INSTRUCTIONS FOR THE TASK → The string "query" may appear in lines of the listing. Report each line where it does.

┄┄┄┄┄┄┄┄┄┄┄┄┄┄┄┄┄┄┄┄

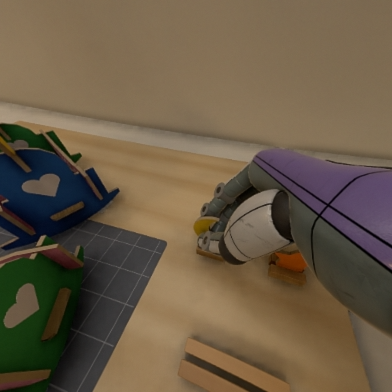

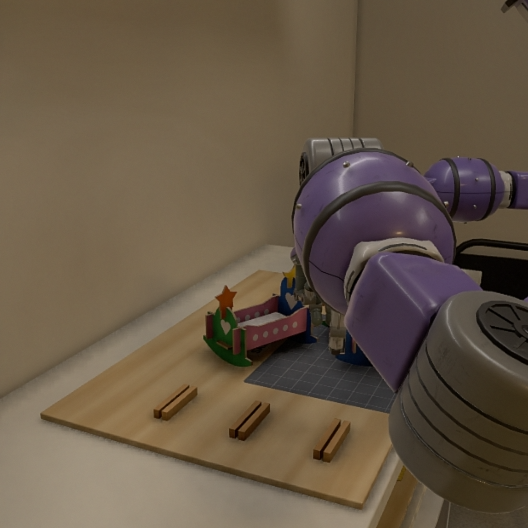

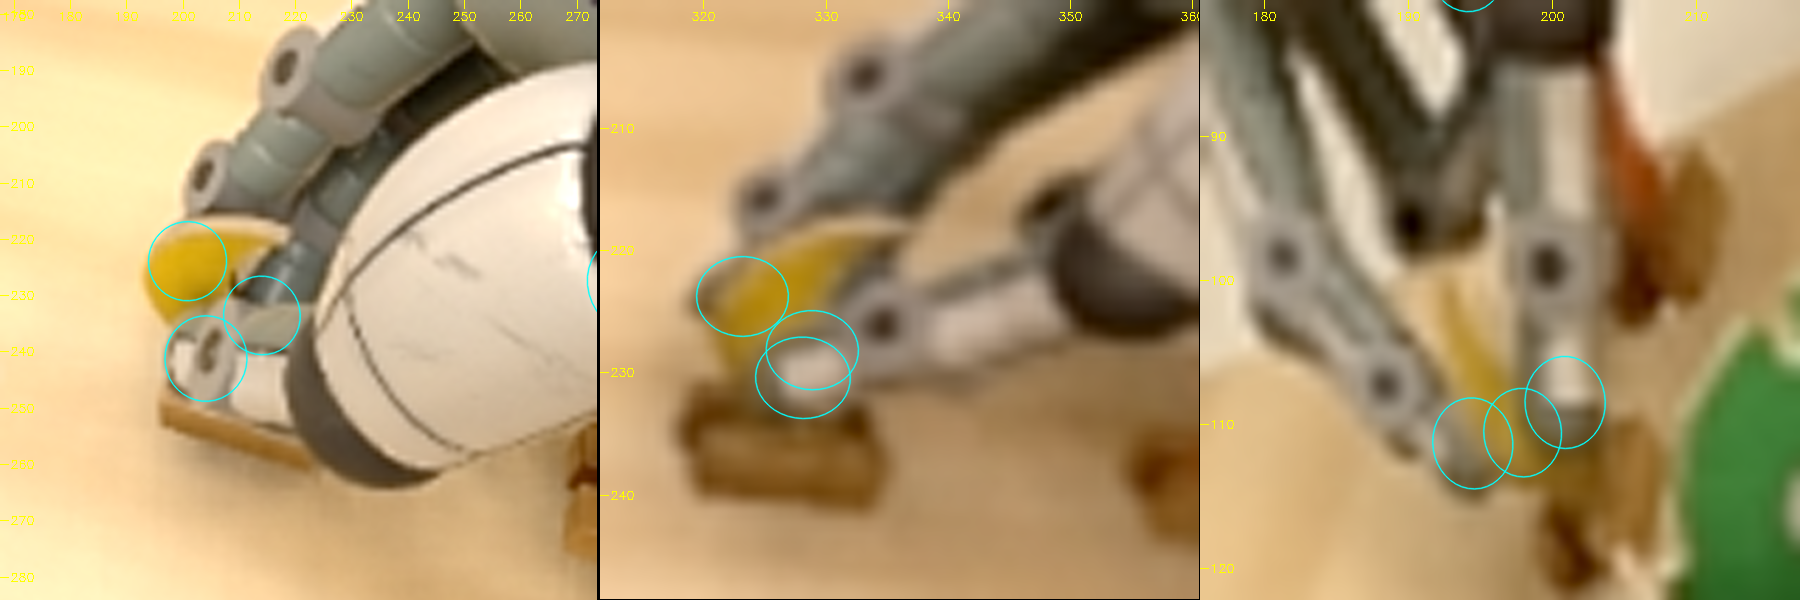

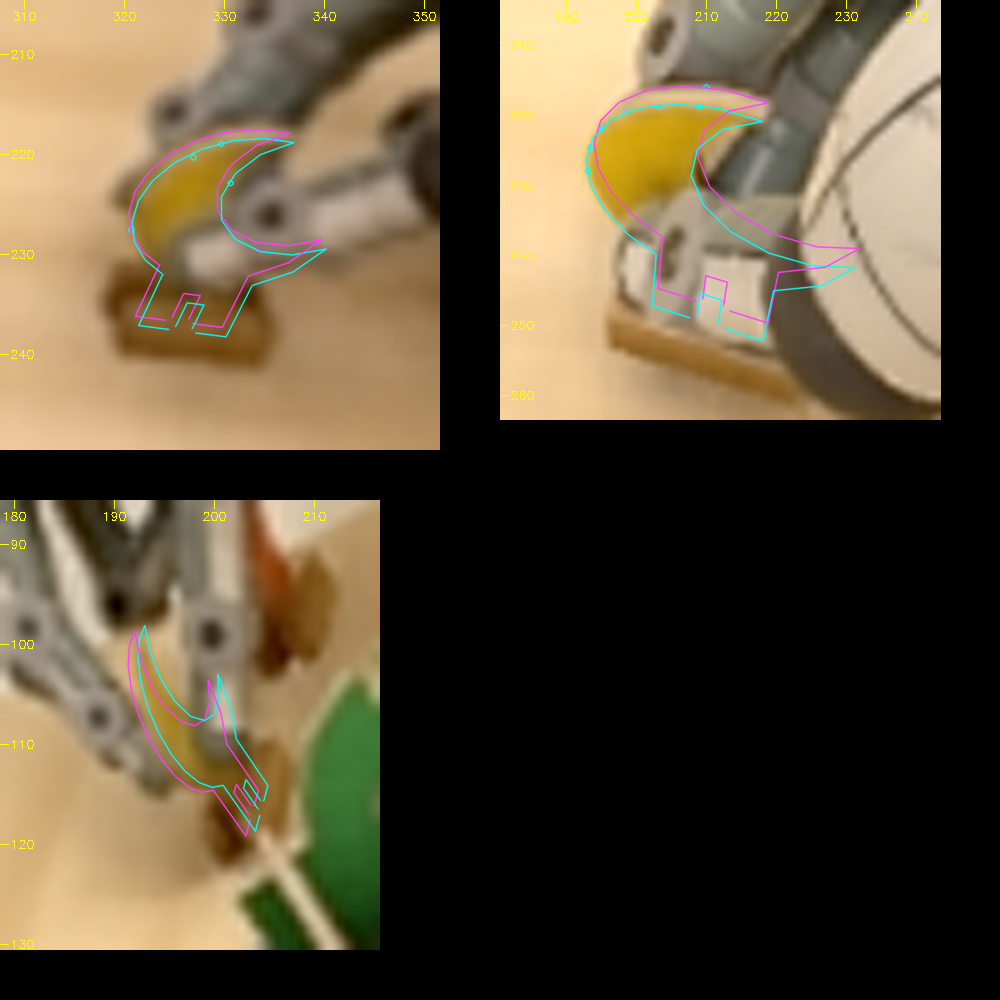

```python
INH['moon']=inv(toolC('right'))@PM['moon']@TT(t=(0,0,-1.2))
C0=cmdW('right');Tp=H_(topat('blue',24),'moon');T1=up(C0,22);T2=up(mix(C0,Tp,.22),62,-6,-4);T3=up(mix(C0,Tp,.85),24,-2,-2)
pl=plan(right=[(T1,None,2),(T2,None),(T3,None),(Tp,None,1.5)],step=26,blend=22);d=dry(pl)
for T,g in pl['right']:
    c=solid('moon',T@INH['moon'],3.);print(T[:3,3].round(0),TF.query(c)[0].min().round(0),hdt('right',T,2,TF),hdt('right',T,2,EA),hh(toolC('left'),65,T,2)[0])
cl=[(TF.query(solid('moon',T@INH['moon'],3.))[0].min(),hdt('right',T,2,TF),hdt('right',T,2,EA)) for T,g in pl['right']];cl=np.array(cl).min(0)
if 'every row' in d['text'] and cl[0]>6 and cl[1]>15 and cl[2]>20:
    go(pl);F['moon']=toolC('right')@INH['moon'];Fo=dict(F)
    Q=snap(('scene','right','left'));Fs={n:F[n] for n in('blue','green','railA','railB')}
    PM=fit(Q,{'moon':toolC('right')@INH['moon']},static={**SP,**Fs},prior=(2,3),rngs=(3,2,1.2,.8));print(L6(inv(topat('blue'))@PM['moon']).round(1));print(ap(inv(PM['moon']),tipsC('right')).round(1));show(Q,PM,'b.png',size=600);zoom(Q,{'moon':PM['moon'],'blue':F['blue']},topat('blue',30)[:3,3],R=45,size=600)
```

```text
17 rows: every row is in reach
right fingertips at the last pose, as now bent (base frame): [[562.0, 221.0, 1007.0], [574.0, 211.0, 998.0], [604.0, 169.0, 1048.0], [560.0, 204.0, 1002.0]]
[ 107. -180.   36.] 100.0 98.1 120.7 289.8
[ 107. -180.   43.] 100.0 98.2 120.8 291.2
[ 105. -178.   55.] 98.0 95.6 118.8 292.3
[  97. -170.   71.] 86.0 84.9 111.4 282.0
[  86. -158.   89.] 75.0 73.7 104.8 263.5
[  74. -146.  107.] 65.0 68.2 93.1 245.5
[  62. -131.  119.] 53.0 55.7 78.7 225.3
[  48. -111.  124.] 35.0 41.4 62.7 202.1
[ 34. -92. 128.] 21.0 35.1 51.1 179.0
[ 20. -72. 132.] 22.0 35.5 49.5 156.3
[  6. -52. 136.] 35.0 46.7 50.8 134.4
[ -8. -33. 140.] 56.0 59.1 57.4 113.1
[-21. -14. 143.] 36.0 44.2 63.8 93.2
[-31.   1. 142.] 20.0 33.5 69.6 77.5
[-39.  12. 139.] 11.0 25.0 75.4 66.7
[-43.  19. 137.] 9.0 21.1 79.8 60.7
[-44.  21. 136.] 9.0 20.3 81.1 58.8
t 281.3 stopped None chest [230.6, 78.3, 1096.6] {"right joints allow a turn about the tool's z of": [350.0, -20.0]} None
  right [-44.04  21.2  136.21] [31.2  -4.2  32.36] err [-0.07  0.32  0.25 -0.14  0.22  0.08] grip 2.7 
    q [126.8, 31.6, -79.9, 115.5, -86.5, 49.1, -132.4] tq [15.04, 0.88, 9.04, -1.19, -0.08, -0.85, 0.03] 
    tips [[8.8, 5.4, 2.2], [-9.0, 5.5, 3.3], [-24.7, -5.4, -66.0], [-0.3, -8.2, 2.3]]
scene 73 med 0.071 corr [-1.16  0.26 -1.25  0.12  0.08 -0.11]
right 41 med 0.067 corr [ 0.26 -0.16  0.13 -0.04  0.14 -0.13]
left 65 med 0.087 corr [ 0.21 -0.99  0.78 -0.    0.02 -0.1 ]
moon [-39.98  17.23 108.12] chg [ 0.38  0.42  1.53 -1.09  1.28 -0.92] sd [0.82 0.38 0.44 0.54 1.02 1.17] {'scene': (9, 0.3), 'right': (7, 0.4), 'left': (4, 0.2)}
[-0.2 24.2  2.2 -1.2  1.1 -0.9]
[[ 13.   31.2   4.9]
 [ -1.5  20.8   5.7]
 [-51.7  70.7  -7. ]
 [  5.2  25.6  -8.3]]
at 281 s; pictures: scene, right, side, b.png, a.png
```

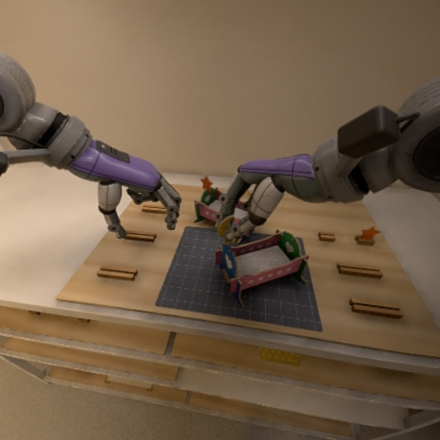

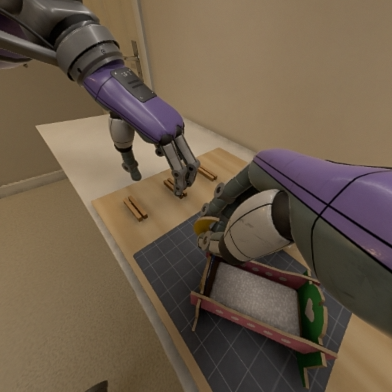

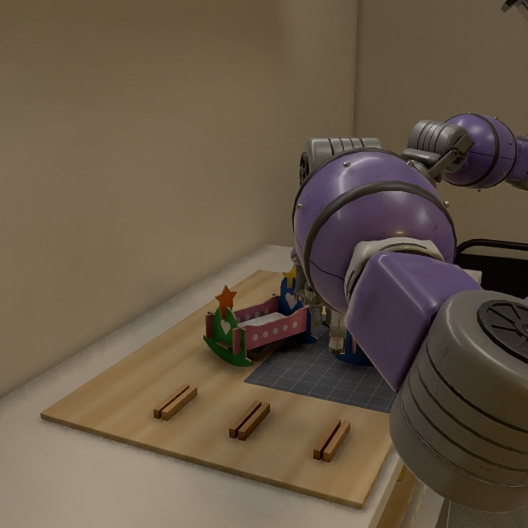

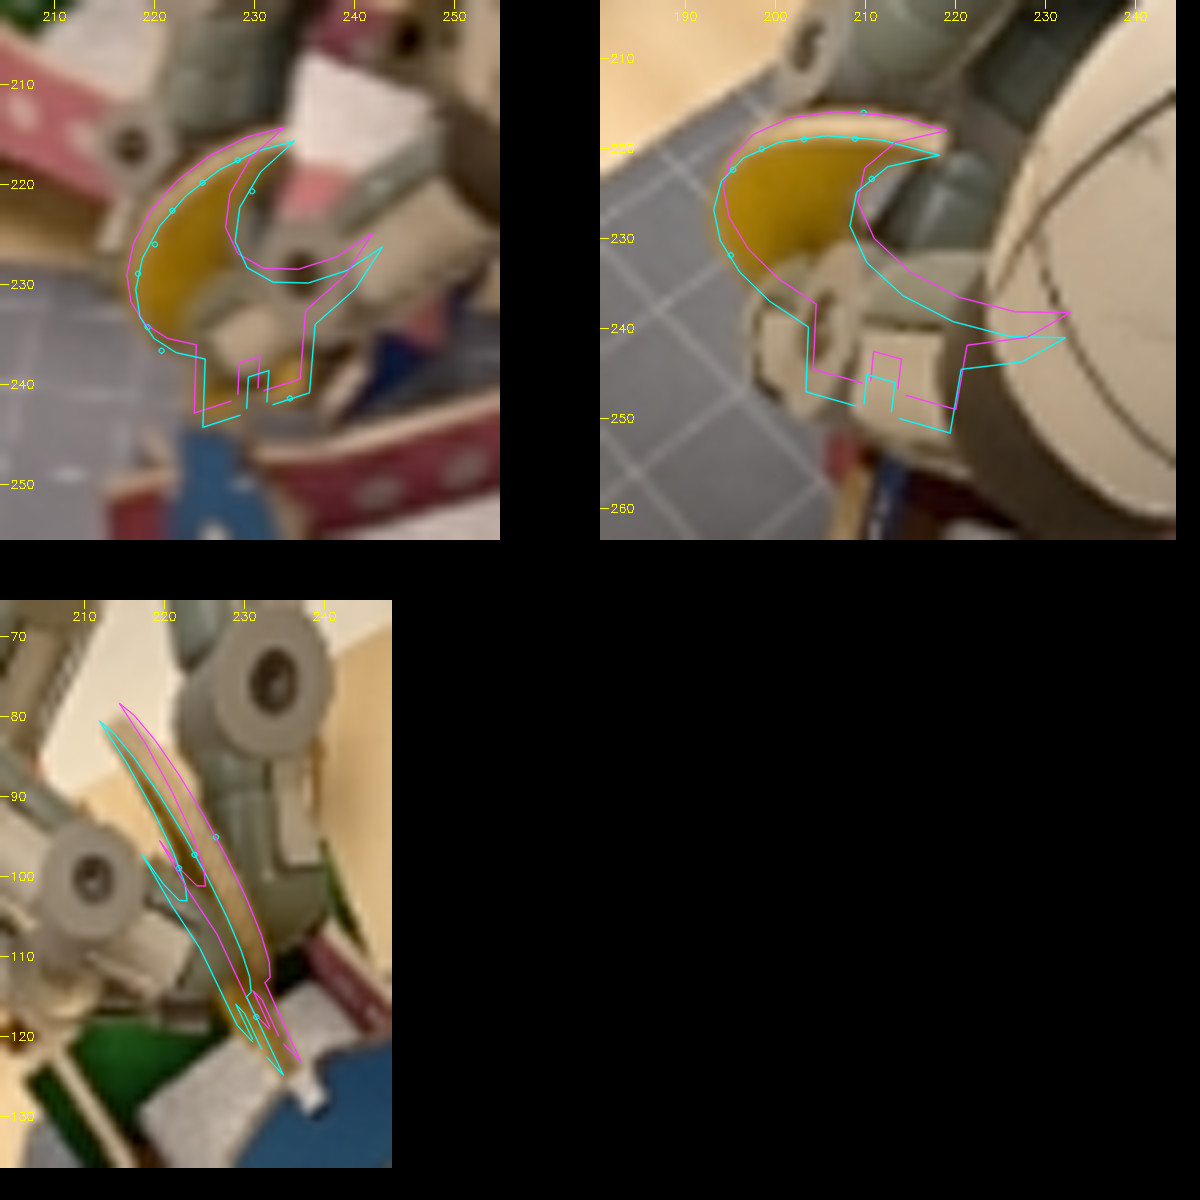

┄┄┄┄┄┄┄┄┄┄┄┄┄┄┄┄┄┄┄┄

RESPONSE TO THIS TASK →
    c=solid('moon',T@INH['moon'],3.);print(T[:3,3].round(0),TF.query(c)[0].min().round(0),hdt('right',T,2,TF),hdt('right',T,2,EA),hh(toolC('left'),65,T,2)[0])
cl=[(TF.query(solid('moon',T@INH['moon'],3.))[0].min(),hdt('right',T,2,TF),hdt('right',T,2,EA)) for T,g in pl['right']];cl=np.array(cl).min(0)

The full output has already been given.